The report mentioned that migration costs had gone up by at least Tk20,000 in recent months as recruiting agencies were charging extra on the pretext of other expenditure on getting work visas issued by the embassy in Dhaka.
The recruiting agents alleged that if they did not pay the extra through middlemen, the embassy did not issue visas.
"However, the situation has changed in the last few weeks. Now workers have been getting the benefit without paying extra cost," an agency owner and former leader of the Bangladesh Association of International Recruiting Agencies (Baira) told TBS.
Another recruiter said a syndicate played a role in realising this extra amount which had stopped for the moment.
The recruiting agencies have claimed that the secret payment has been going on for about a year.
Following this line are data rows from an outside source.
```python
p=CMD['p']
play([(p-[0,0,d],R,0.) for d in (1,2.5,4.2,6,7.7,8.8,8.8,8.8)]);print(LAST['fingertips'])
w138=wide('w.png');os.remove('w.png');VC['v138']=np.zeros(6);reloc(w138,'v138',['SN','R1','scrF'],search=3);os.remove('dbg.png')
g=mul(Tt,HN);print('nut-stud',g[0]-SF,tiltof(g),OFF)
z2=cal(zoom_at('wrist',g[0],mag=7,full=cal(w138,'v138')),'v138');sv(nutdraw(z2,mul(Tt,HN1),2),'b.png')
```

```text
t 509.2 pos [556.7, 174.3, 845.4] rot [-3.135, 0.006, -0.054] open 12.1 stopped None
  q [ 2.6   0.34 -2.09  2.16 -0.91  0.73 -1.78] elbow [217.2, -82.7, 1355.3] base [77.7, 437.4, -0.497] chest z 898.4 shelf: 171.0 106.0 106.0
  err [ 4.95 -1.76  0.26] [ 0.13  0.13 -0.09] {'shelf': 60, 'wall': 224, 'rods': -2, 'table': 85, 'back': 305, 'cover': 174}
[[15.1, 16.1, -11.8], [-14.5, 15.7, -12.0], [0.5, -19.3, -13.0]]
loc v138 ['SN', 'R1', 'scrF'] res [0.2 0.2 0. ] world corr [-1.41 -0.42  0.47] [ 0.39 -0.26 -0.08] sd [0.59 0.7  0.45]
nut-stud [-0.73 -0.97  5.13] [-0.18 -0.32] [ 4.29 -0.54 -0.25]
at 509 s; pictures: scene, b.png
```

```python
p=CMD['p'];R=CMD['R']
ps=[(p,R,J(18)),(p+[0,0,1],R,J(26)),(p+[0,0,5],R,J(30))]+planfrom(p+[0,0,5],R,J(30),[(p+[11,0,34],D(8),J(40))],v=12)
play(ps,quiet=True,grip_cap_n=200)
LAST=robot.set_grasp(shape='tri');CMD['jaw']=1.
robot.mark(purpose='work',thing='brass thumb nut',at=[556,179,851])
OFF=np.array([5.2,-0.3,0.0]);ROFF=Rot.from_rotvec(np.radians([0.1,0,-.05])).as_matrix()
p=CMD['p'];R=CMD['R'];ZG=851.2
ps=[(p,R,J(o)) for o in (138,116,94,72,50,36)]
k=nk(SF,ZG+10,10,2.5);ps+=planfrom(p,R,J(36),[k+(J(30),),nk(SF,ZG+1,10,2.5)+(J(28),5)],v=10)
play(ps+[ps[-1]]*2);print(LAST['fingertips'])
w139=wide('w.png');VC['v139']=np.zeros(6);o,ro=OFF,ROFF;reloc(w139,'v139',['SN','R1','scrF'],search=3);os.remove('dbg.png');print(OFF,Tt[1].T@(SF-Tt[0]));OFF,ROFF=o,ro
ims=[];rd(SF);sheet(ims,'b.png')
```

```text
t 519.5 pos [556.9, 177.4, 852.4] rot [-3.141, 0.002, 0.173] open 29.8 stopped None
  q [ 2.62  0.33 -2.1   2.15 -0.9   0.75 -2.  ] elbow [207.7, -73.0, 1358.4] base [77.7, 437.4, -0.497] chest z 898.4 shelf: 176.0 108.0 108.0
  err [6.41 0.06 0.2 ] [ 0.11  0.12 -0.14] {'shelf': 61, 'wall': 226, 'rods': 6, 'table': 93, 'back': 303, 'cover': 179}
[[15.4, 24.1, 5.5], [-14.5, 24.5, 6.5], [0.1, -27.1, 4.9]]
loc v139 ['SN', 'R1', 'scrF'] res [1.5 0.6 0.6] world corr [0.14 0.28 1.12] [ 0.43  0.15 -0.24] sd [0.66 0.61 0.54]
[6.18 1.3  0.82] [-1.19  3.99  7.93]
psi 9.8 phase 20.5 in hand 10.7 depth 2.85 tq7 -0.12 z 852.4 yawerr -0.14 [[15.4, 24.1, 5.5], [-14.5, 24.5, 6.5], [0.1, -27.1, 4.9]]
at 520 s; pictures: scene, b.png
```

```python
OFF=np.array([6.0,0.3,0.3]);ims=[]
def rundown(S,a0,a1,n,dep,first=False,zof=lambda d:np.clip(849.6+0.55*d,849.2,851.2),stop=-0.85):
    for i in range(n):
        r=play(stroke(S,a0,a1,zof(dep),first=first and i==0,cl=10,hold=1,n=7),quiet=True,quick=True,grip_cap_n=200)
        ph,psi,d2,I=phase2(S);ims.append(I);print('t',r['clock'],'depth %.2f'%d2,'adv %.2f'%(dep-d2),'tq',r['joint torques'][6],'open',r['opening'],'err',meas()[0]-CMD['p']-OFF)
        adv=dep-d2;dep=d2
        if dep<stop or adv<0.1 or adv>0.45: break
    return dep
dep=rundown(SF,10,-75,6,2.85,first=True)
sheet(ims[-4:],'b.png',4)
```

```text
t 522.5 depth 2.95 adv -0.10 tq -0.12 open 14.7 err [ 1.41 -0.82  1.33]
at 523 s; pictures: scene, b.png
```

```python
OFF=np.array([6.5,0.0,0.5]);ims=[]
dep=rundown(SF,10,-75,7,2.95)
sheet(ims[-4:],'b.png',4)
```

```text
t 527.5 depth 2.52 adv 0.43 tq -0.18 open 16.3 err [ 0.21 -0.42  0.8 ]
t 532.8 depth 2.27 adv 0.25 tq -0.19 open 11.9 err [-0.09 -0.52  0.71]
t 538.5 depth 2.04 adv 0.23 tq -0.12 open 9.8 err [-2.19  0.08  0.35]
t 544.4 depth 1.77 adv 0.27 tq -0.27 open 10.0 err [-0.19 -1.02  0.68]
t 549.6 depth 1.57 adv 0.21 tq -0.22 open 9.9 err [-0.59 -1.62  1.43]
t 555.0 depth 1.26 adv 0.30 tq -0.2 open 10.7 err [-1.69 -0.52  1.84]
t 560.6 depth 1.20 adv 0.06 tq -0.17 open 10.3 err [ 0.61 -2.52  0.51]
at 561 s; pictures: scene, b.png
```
To get a work visa issued, recruiting agencies have to pay the brokers in US dollars directly, they said, adding that this additional expenditure ultimately is passed on to the workers, pushing their migration cost which is already much higher than the official rate amid widespread illegal transactions to pay for work visas.
The government-fixed immigration cost to go to Saudi Arabia is Tk1.65 lakh, but a Saudi-bound worker has to spend Tk3.5-4 lakh for the purpose.
Earlier, the Saudi Embassy told TBS that there were no fees or charges associated with applying for a visa at the embassy.